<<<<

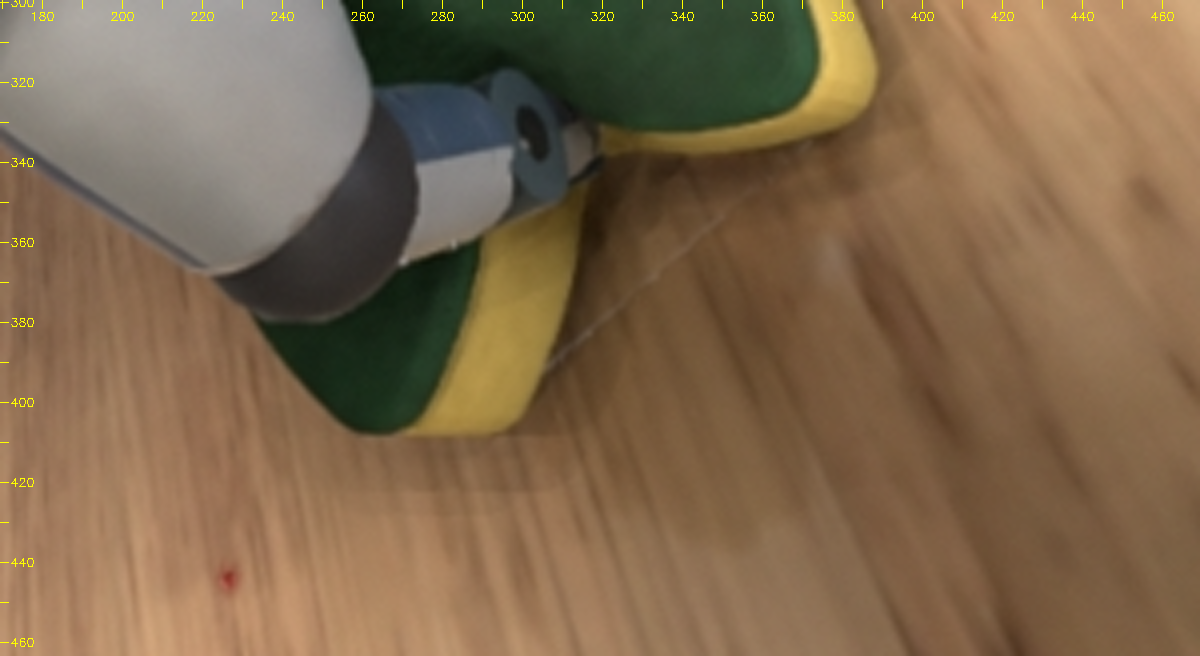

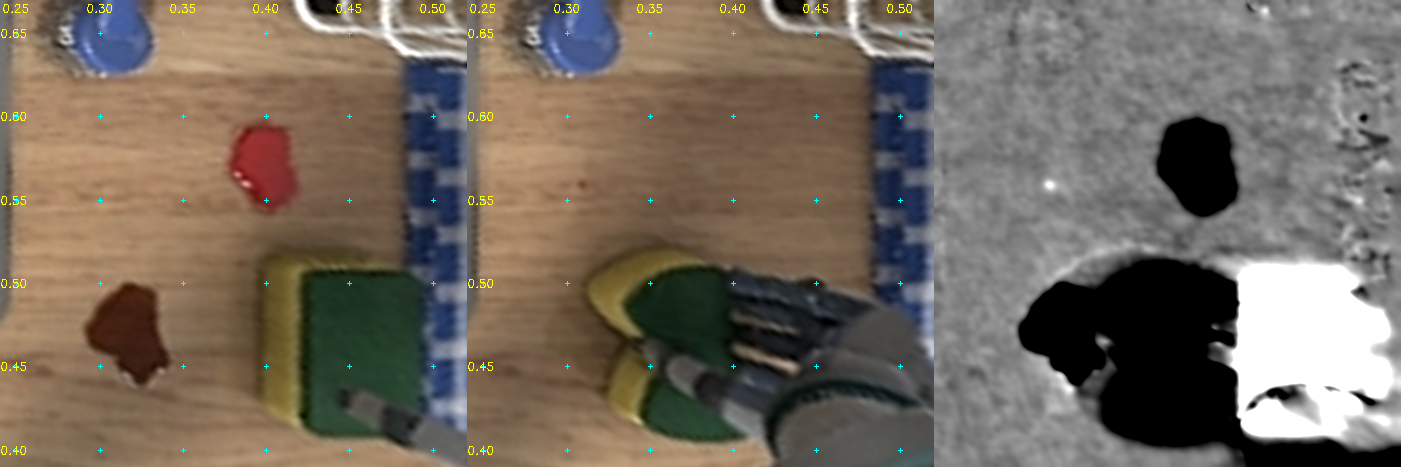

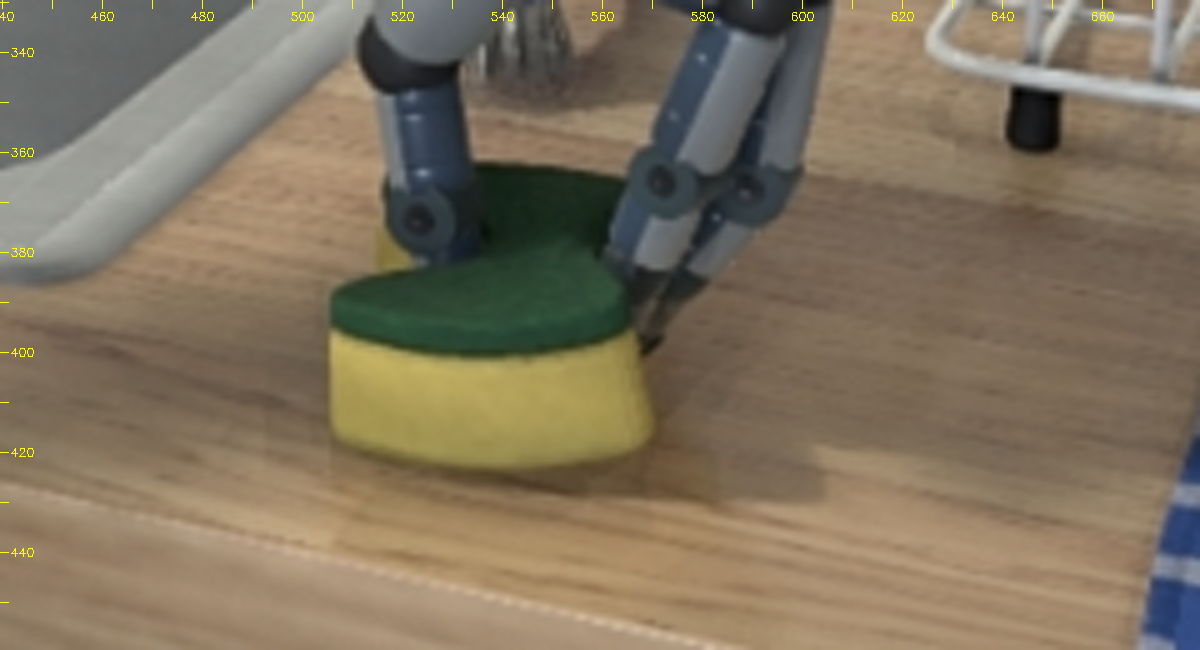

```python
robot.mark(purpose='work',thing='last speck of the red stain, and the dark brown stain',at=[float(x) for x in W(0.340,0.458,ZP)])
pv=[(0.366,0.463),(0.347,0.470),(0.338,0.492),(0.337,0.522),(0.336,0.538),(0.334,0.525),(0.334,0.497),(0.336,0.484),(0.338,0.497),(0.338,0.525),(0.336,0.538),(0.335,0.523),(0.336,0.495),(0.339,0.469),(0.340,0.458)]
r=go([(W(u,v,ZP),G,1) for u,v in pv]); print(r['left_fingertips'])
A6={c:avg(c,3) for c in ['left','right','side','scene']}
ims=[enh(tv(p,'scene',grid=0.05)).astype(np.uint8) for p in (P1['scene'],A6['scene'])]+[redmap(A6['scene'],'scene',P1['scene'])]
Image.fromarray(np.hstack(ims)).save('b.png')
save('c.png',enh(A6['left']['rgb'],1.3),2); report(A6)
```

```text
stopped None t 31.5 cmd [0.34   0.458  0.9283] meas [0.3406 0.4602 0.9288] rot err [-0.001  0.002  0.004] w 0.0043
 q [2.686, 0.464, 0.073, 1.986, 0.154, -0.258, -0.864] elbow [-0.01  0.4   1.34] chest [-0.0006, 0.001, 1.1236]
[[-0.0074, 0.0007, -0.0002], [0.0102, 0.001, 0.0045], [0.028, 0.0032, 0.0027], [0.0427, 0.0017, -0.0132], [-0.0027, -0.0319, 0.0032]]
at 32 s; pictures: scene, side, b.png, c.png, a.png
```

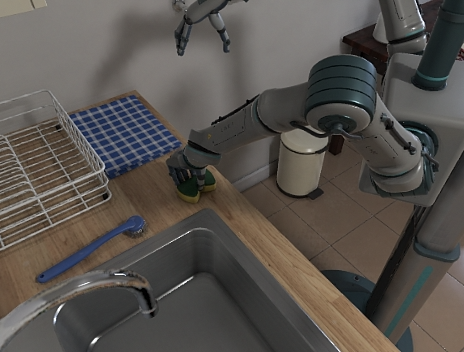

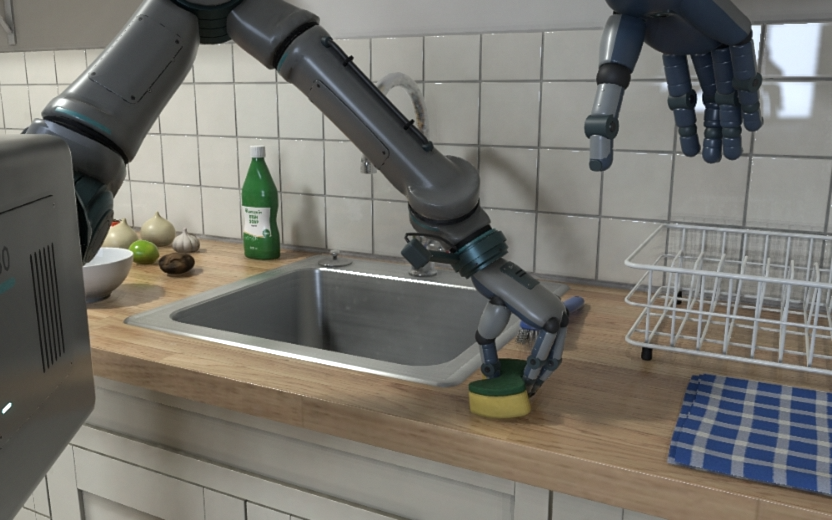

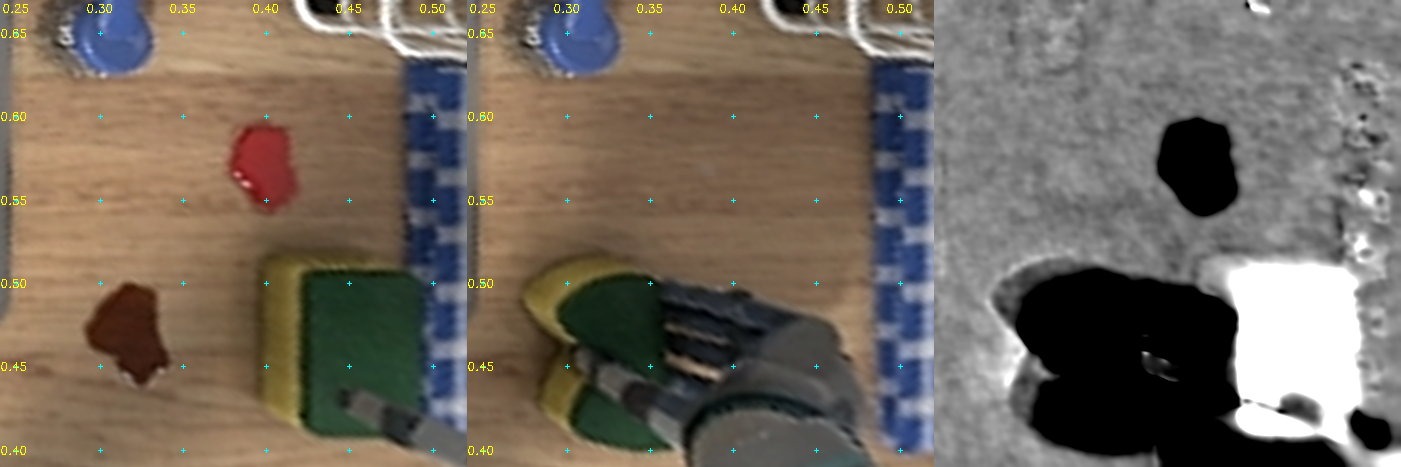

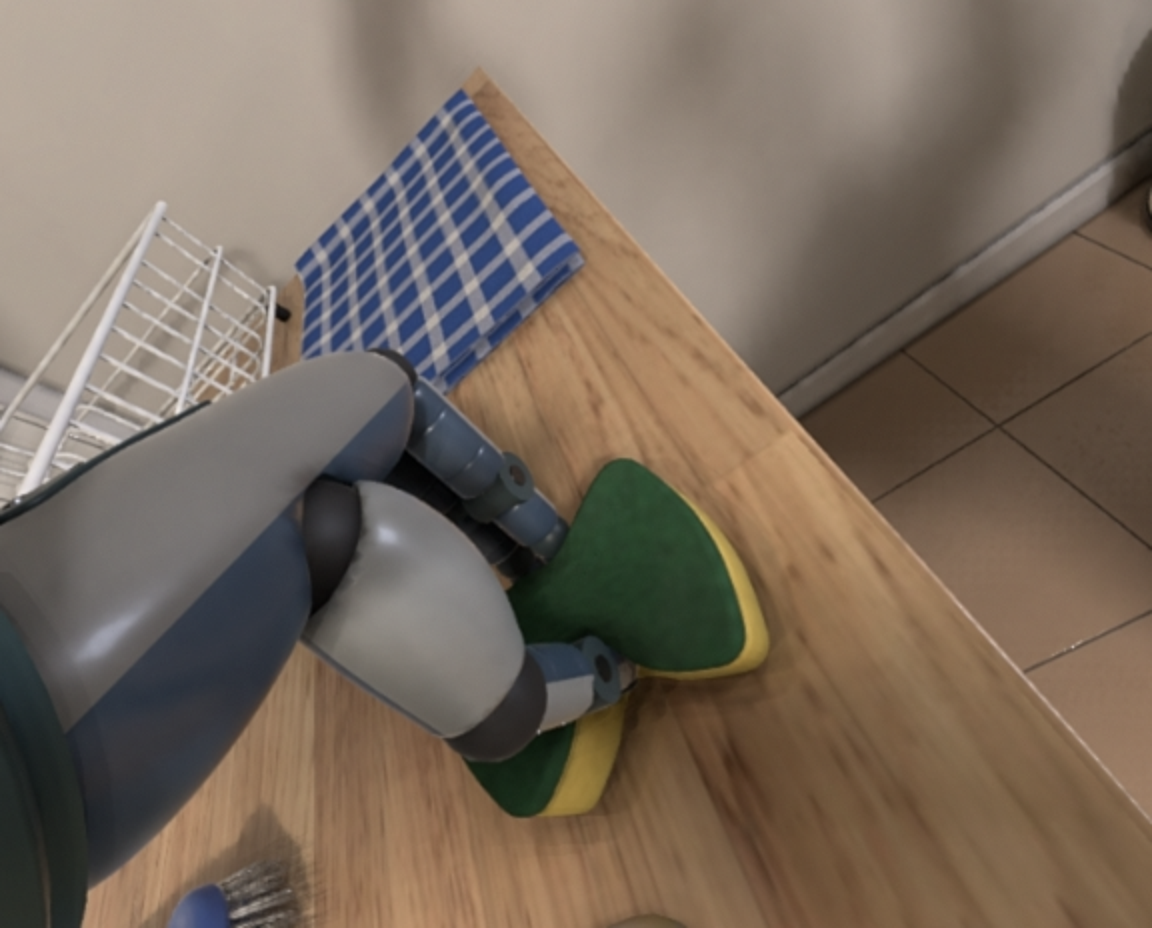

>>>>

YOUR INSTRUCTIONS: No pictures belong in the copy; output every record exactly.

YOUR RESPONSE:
```python
robot.mark(purpose='work',thing='last speck of the red stain, and the dark brown stain',at=[float(x) for x in W(0.340,0.458,ZP)])
pv=[(0.366,0.463),(0.347,0.470),(0.338,0.492),(0.337,0.522),(0.336,0.538),(0.334,0.525),(0.334,0.497),(0.336,0.484),(0.338,0.497),(0.338,0.525),(0.336,0.538),(0.335,0.523),(0.336,0.495),(0.339,0.469),(0.340,0.458)]
r=go([(W(u,v,ZP),G,1) for u,v in pv]); print(r['left_fingertips'])
A6={c:avg(c,3) for c in ['left','right','side','scene']}
ims=[enh(tv(p,'scene',grid=0.05)).astype(np.uint8) for p in (P1['scene'],A6['scene'])]+[redmap(A6['scene'],'scene',P1['scene'])]
Image.fromarray(np.hstack(ims)).save('b.png')
save('c.png',enh(A6['left']['rgb'],1.3),2); report(A6)
```

```text
stopped None t 31.5 cmd [0.34   0.458  0.9283] meas [0.3406 0.4602 0.9288] rot err [-0.001  0.002  0.004] w 0.0043
 q [2.686, 0.464, 0.073, 1.986, 0.154, -0.258, -0.864] elbow [-0.01  0.4   1.34] chest [-0.0006, 0.001, 1.1236]
[[-0.0074, 0.0007, -0.0002], [0.0102, 0.001, 0.0045], [0.028, 0.0032, 0.0027], [0.0427, 0.0017, -0.0132], [-0.0027, -0.0319, 0.0032]]
at 32 s; pictures: scene, side, b.png, c.png, a.png
```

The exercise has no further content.